How It Happened
Established in 2002 by Ron and Sonia Cunningham, Citizens for the Advancement of Community Development (CACD) works predominantly with youth (those aged 10-24) from critical areas in the region, offering them a wide range of innovative programs that serve their unique needs, develop leadership capabilities, and fosters civic participation. CACD first began to work in Jamaica to deal with the challenges that at-risk youth there were dealing with, such as inadequate social skills, teen pregnancy, delinquency, deficient health care knowledge, criminal activity, and negative peer pressure, to name a few. CACD believed that these issues were failing a generation of youth. They were disempowered, spiritually impoverished, and slipping through the cracks when they mattered!
Creating Real Change
The CACD developed Life Skills Workshops, Employment Training, Community Policing
Initiatives, Healthy School Initiative, Computers and Sewing for skills trade development, and
Our founders, Ron and Sonia Cunningham declare, “it is our vision to develop. Community/Educational Centres in proximity to schools, police facilities, health clinics and other Fundamental structural organizations, which will provide close linkage and coordination of services and supports and addresses community-identified needs and goals.”
Ron believed that such Centres would represent “an important new ‘sun’ on the Jamaican horizon, a ball of light and energy that enables the Jamaican people to grow, flourish and shine. This centre will symbolize the need for communities to grow from within, where ideas are shared, and challenges are turned into positive action.”
After nearly 20 + years in the Banking Sector, Ron left to establish an accounting practice allowing him more flexibility and the opportunity to dedicate more time to community work both here and in Jamaica. Three years later, in 2005, when Jane Creba was murdered in a crossfire gang shooting in Toronto, the tragedy stirred something in Ron. He proclaimed that “although devastating, this crime motivated me to focus on helping the people right here in my backyard, rather than frequently running off to Jamaica to work with inner-city children and youth.” He quickly closed his accounting practice and devoted his “time and effort to serve the cause of the children and youth in the GTA and Mississauga in particular, on a full-time basis.” He recognized the opportunity and the potential and believed that CACD could facilitate real change.
This is where it gets even more exciting! CACD expanded operations and concentrated on creating awareness of the critical issues impacting “at risk” youth in the Toronto, Brampton, and Mississauga areas. CACD sought the help of other organizations to address and resolve crime and violence issues facing youth at the time. CACD forged valuable strategic partnerships to strengthen ties between youth and role models.

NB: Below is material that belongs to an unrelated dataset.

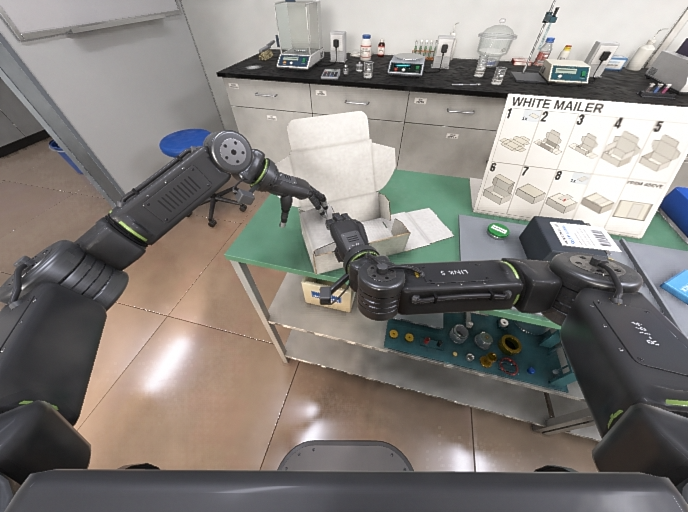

Without an official office space location, CACD operated out of the Cunningham’s home for day-
to-day operations and rented school auditoriums, arenas at the YMCA, shared space with
Brampton Neighbourhood Resource Centre (BNRC), Sparroway Village in North York (Toronto
Community Housing), and collaborated with others such as YMCA, Peel Youth Village (PYV),
Churches, and King Bay Chaplaincy, among others to run programs and activities. CACD
leveraged its leadership skills to develop youth crime and violence forums and conferences, to
address issues and engage and build relationships with youth in the community.

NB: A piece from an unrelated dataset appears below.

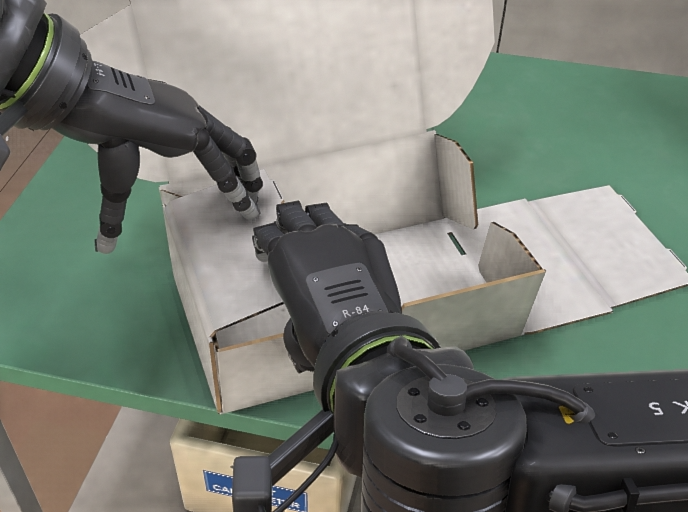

CACD emphasized that violence-related issues were a challenge for Mississauga and that real change was needed.
In 2008, CACD was offered a small office at the Mississauga Valley Community Centre (MVCC), with incredible amenities near several middle and high schools. This location was ideal for CACD to thrive! We were able to offer safe, fun, and educational programs to youth in need. The City of Mississauga continued the shared vision. It made more opportunities available for us, and we took advantage of the opportunity to secure a year-round program space for well-needed after-school programs and activities. Subsequently, we expanded our program to 13 middle and high schools with the Peel District School Board and the Dufferin Peel Catholic District School Board.
Impacting Our Youth
CACD programs are structured around Positive Youth Development: Positive Youth Development = Positive Experiences + Positive Relationships + Positive Environments. Positive Experiences: Recognize, utilize, and enhance strengths and promote positive outcomes by providing opportunities, fostering positive relationships, and providing the support needed to build leadership abilities. Positive Relationship: We facilitate interactive group sessions focusing on youth identity development. Positive Environment: Establish a supportive and safe environment where at-risk youth can discuss their beliefs, identity, issues, and challenges they face. Emotional support, companionship, and opportunities for identity development are provided as youth engage in new activities and hobbies.